Does this mean they're not going to bother training a whole new model again? I was looking forward to seeing AI Mad Cow Disease after it consumed an Internet's worth of AI generated content.
If you change the tokenizer you have to retrain from scratch, but you can do so with the old, unpolluted data.
It's genius if you think about it,* you can waste energy and tell your investors it's a new better model, while staying upstream from the river you pollute.
* at least for consultants, compute providers and other middle men.
I remember one time in a research project I switched out the tokeniser to see what impact it might have on my output. Spent about a day re-running and the difference was minimal. I imagine it's wholly the same thing.
*Disclaimer: I don't actually imagine it is wholly the same thing.
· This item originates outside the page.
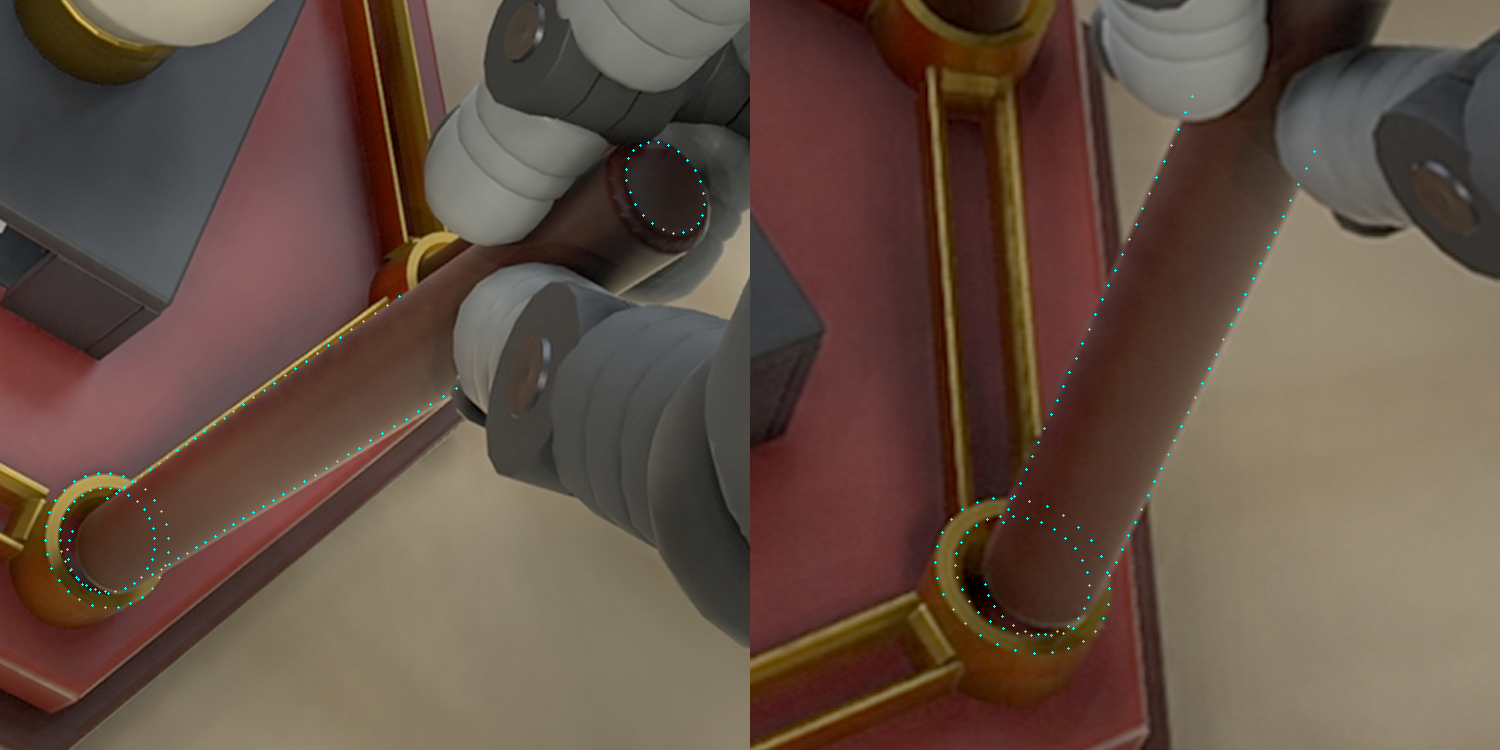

there's a research result that the precise tokeniser makes bugger all difference, it's almost entirely the data you put in
because LLMs are lossy compression for text
latent space go brrrr
Calling it now: codepoint-level non-tokenizing, with a remapping step to only recognize the most popular thousands of codepoints, would outperform what OpenAI has forced themselves into using. Evidence is circumstantial but strong, e.g. how arithmetic isn't learned right because BPE tokenizers obscure Arabic digits. They can't backpedal on this without breaking some of their API and re-pretraining a model, and they make a big deal about how expensive GPT pretraining is, so they're stuck in their local minimum.